Fig. 4. Transplantation of BMECs attenuates neuronal loss and improves the recovery of neurological function after MCAO.

a Representative whole-section images of CV staining in the SHAM, PBS, and BMEC groups at 3 days and 7 days after surgery. Quantitative analysis of infarct volume calculated as a percentage of contralateral hemisphere volume (n = 8). b CV staining cannot clearly show ischaemic tissue, whereas representative immunohistochemical images for NeuN clearly show unstained ischaemic tissue at 14 days after MCAO. c Representative whole-section images and magnified images (I-VI) of NeuN in the ipsilateral (II, IV, VI) and contralateral (I, III, V) hemispheres in each group. The stained areas indicate normal brain tissue, while the blank unstained areas indicate ischaemic tissue marked with black lines. The change in the NeuN⁻ area was quantified as the infarct volume (n = 8). ***P < 0.001, **P < 0.01 by one-way ANOVA with Tukey’s post hoc test. Scale bars: 5 mm. d The illustration shows immunostaining for NeuN in the ischaemic hippocampus. Scale bars: 200 μm. e Representative immunohistochemical images of NeuN (brown) in the CA1 and CA3 regions of the ipsilateral hippocampus in the SHAM, PBS, and BMEC groups at 14 days after stroke. Scale bars: 50 μm. f Cumulative data showing that the number of NeuN⁺ cells increased after BMEC transplantation (n = 8). ***P < 0.001, **P < 0.01 by two-way ANOVA with Bonferroni’s multiple comparison test. g The neurological performance of the rats in the PBS group and BMEC group was assessed and scored according to Longa’s method (n = 8). h Rotarod test of the three groups. After three days of preoperative training, latency was scored at 1, 2, 3, 7, and 14 days after surgery (n = 8). **P < 0.01, *P < 0.05, ns, not significant by two-way ANOVA with Bonferroni’s multiple comparison test. The data are presented as the mean ± SEM.

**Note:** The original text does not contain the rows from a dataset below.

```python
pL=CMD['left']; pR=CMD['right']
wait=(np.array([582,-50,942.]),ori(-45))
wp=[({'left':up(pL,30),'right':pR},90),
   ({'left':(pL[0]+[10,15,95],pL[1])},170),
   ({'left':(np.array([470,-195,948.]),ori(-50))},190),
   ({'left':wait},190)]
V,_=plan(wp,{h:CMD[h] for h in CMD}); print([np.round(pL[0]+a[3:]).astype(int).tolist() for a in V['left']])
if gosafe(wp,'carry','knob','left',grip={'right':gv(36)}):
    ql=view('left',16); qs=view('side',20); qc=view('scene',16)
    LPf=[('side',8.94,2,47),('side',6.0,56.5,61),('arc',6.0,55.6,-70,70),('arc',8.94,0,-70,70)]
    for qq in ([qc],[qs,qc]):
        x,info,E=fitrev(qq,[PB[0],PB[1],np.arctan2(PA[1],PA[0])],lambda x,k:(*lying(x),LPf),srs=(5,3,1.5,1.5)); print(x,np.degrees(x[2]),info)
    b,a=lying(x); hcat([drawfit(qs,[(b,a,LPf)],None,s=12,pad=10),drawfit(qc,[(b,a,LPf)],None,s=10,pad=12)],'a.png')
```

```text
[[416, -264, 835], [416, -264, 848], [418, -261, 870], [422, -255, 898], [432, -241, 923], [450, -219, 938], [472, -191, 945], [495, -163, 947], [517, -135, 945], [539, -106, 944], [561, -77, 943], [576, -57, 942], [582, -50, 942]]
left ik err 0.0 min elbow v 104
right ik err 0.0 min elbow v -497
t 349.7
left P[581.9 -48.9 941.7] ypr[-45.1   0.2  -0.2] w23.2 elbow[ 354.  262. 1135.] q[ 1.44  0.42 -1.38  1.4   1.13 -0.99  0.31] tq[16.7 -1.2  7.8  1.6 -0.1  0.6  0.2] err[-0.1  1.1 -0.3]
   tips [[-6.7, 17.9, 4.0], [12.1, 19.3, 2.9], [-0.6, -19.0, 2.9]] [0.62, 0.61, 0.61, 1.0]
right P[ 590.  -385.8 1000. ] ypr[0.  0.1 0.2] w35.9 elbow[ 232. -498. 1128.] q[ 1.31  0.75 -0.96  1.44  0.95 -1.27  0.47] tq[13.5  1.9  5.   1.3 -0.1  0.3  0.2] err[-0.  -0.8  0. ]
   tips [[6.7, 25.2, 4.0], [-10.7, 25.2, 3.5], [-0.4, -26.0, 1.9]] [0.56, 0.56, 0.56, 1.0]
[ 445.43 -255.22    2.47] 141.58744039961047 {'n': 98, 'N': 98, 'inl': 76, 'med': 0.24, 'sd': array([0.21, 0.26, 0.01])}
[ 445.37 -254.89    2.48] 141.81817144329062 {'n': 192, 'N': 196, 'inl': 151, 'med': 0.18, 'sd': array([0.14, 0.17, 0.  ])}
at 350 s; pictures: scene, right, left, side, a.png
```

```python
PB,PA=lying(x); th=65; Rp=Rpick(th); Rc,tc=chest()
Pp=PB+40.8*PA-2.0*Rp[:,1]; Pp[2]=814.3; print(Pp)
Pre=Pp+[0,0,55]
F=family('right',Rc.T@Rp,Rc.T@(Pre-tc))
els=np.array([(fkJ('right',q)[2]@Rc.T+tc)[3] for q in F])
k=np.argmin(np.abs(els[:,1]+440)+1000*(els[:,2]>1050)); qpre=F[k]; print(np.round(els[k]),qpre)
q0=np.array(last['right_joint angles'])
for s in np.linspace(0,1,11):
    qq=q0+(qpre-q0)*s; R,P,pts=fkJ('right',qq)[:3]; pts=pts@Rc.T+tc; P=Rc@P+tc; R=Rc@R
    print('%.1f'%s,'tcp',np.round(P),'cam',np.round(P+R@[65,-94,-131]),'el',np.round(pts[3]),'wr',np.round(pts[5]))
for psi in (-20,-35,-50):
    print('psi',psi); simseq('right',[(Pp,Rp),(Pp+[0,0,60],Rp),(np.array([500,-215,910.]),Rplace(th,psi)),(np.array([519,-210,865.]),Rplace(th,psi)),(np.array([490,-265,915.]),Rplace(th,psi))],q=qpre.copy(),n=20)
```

Fig. 5. BMEC transplantation promotes the proliferation of neural precursor cells in the granular layer of the dentate gyrus of the ipsilateral hippocampus after stroke.

a Representative whole-section image of the ipsilateral DG showing the field of view (red box). b Representative immunofluorescence images of DCX (green), Ki67 (red), and DAPI (blue) from sham-operated (SHAM) rats. c Representative images of DCX-Ki67 double immunostaining in rats transplanted with PBS or BMECs. Scale bars: 50 μm. d The number of DCX⁺ cells in the field of view was counted. e The number of DCX⁺–Ki67⁺ cells was calculated as the percentage of the total number of DCX⁺ cells in each group (n = 8). **P < 0.01, ns, not significant by two-way ANOVA with Bonferroni’s multiple comparison test. The data are presented as the mean ± SEM.